За парком виден небольшой яблоневый сад. Выбеленные стволы молодых яблонь сверкают меж зелени, как яркая вышивка. Чуть ближе — рощица крохотных вишен. Вишни — совсем младенцы, их стволики подвязаны к кольям.
Долотов секунду постоял, закрыв глаза. Словно озаренные ослепительной вспышкой молнии, возникли перед ним картины: Ленин на заводской трибуне, рука его поднята, тысячи рабочих слушают вождя. К Ленину в кабинет входят рязанские мужики в лаптях, и он, Ленин, поднимается с кресла, идет навстречу оробевшим ходокам, каждому пожимает руку. Ленину докладывают о том, что белогвардейцы взяли Армавир, что английские войска движутся к Онеге, и лицо Ленина становится серьезным, брови сходятся у переносицы, губы крепко сжаты. «Откуда же брались в нем силы, — подумал Долотов, — чтобы вести народ так уверенно и твердо? Ведь он все видит, все знает, все понимает, от него не скроется ничто…»
На порог застекленной террасы вышла Надежда Константиновна. Она в темном платье с узким белым воротником, седеющие волосы гладко зачесаны назад, в руках у нее свернутый в трубку журнал.

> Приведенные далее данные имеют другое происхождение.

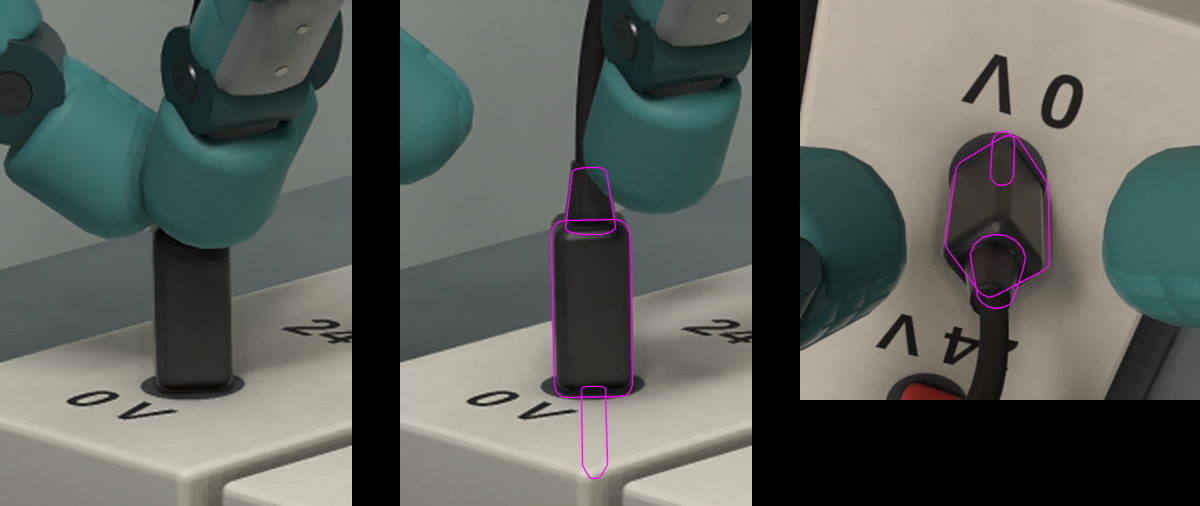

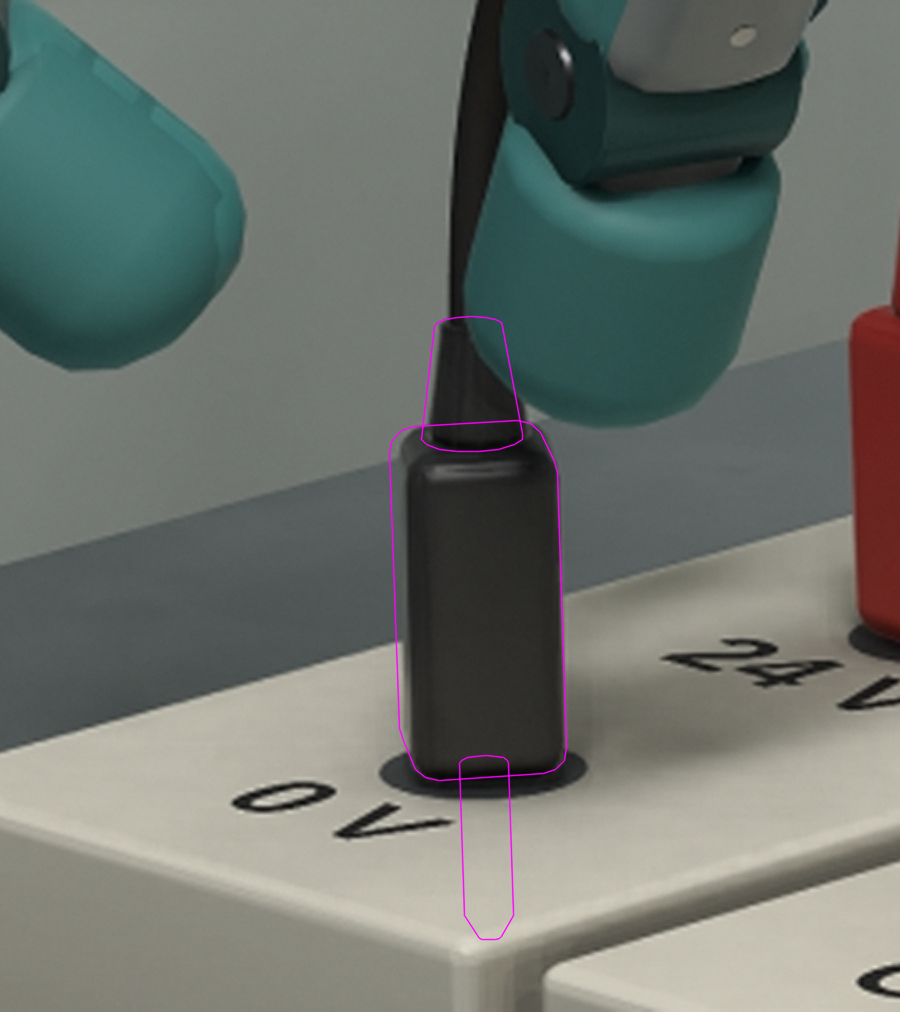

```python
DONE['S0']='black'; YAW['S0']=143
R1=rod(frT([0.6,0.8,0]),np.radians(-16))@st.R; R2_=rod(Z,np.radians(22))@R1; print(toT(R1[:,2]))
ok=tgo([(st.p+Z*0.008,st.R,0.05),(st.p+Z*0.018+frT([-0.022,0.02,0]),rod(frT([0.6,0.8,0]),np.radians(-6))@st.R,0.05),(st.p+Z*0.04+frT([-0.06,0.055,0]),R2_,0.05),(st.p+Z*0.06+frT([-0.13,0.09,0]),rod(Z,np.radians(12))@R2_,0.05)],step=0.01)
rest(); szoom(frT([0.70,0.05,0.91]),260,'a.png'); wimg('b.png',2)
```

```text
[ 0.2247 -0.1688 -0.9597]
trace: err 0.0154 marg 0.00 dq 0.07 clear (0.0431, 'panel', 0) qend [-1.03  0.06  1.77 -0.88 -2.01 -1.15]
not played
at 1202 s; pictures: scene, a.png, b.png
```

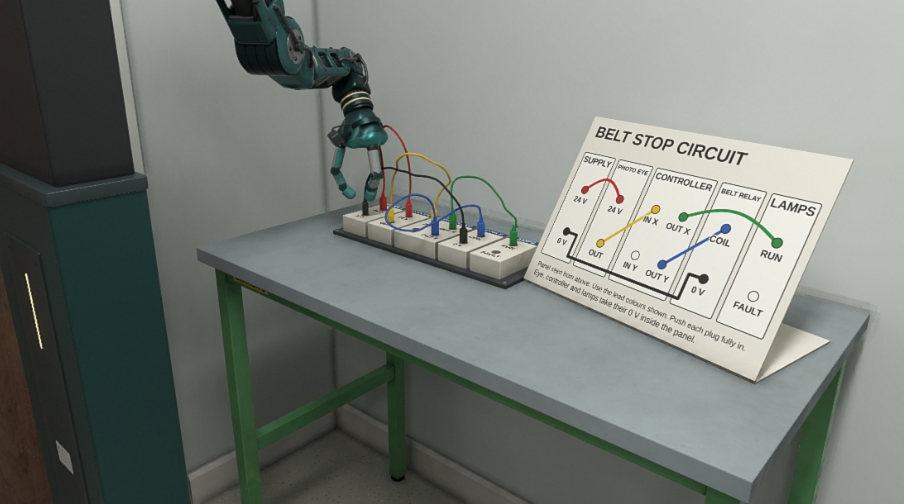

— Здравствуйте, товарищ Долотов, — сказала она приветливо. — Что же вы не заходите? Идите, Владимир Ильич вас ждет.
Долотов, еще больше волнуясь, пожал Надежде Константиновне руку, вошел в прихожую, разделся. Радужно светятся разноцветные стекла в окнах, по углам зеленеют цветы в глиняных горшках.